Flabbergasted, Court’s wringing hands hastened in the cloth. “But we close at six.”
“I know that, Court,” Hamish said in an irate tone, “but he is a regular customer and I am sure you can stay thirty minutes later to wait for him?”
“Why can you not wait for him?” Court asked. “I have a meeting after work.”
Hamish smiled amusedly. “What, at the pub?”
“No,” Court retorted in frustration. “Believe it or not, Tone, I have a life after work, you know.”
His boss pulled back visibly, mocking his employee. “I am so sorry, Mr. Callany, but without this job you would have neither, would you now?”
Court had to concede that it was true.

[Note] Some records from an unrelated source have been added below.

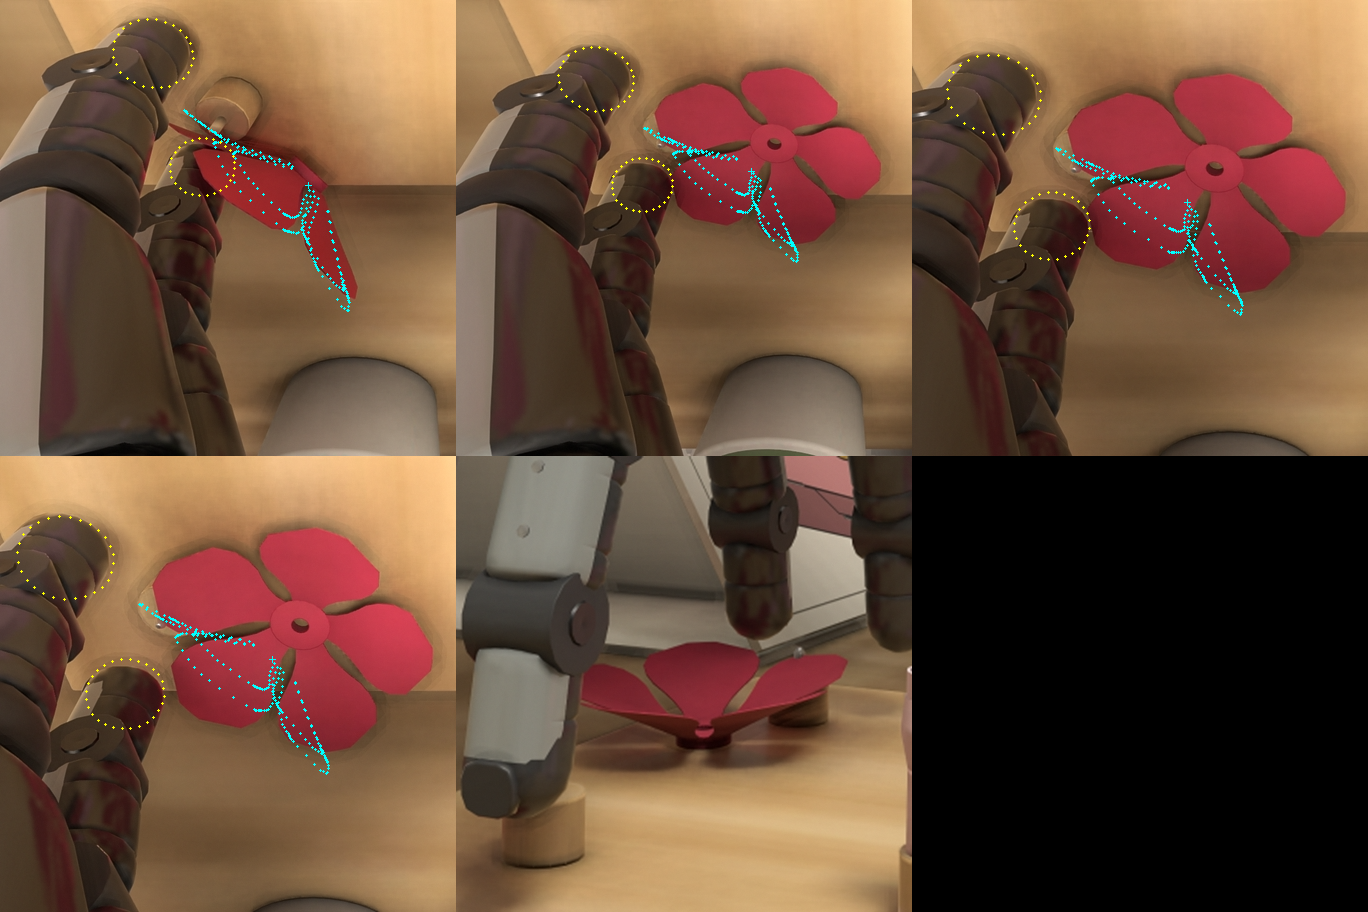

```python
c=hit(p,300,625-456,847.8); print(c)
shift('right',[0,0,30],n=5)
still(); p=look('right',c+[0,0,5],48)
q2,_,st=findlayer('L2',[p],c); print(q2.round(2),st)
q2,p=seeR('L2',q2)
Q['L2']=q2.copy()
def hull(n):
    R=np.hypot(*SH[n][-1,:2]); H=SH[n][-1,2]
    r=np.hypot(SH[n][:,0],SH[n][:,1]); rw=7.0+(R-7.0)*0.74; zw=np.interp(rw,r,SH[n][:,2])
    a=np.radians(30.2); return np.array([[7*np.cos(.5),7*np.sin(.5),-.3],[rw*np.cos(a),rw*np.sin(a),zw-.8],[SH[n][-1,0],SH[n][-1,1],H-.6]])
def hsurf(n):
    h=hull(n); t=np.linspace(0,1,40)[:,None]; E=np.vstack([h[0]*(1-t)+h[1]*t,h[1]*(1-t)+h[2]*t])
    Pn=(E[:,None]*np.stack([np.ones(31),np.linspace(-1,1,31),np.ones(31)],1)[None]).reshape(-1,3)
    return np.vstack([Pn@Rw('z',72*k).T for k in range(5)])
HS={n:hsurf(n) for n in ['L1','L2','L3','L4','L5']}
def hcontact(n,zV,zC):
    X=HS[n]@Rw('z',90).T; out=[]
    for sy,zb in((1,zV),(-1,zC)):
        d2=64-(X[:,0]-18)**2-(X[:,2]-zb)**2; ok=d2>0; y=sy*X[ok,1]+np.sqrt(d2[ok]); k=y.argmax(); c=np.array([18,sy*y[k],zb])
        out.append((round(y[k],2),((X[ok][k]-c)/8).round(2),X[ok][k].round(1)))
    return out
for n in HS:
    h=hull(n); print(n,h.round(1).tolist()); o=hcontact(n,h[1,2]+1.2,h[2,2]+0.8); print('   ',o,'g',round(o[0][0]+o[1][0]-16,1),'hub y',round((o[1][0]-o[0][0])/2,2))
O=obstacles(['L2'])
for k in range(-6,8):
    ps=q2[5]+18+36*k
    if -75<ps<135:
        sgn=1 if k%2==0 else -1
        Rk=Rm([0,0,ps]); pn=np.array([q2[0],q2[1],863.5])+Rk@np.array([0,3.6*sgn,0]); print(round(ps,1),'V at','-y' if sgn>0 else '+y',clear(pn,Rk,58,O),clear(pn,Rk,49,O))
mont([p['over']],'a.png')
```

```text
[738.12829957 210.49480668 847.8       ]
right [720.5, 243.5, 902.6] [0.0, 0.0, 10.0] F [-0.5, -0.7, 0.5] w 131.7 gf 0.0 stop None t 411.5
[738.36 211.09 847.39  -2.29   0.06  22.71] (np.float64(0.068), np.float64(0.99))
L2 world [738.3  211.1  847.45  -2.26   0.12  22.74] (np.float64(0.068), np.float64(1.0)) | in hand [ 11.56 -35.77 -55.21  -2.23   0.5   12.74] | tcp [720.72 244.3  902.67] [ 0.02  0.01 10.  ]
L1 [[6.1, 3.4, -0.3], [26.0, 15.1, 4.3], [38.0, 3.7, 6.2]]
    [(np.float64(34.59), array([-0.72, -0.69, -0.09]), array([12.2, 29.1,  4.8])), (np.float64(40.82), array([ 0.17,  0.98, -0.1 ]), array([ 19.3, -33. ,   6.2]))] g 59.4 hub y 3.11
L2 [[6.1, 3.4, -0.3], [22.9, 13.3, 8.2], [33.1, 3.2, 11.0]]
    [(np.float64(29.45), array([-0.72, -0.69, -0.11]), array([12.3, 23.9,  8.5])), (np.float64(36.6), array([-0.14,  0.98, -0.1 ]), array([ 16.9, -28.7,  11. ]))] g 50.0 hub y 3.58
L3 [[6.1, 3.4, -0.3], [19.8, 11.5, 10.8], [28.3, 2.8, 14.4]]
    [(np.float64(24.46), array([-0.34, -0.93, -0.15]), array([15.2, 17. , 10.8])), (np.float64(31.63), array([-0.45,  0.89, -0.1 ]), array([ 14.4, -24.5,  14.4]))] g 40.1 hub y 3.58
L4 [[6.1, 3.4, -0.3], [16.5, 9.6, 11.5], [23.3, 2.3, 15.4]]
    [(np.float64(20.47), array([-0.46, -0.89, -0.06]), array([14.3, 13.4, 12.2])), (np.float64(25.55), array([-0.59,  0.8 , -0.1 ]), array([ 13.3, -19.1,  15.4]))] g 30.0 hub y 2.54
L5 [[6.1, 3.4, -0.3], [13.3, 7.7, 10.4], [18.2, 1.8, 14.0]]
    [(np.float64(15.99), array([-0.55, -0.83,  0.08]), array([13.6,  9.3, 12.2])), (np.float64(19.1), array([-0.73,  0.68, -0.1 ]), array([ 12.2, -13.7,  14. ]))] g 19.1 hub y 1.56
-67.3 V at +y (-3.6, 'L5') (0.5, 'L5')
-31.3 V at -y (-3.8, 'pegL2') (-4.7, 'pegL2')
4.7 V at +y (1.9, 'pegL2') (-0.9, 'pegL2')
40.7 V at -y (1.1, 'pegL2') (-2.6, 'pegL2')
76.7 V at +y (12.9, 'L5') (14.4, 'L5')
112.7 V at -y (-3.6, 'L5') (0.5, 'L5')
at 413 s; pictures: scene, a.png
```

He had to be grateful that he had a job, even with unexpected sacrifices such as these, but what he could not tell Hamish, was that his time after work was reserved for something on the other side of legal. He nodded in defeat, looking at the dirt on his hands as he saw the cruel irony in it. Throughout his life, he always found himself trying to wipe away the dirt and grime, using a fouled rag. It was the epitome of his existence to try fixing problem by creating other problems. There it was, always wiping dirt off with more dirt, only bringing forth a different manner of pollution.
“Aye,” a subdued sound escaped him as he looked at the cloth in his hands. “I will be here.”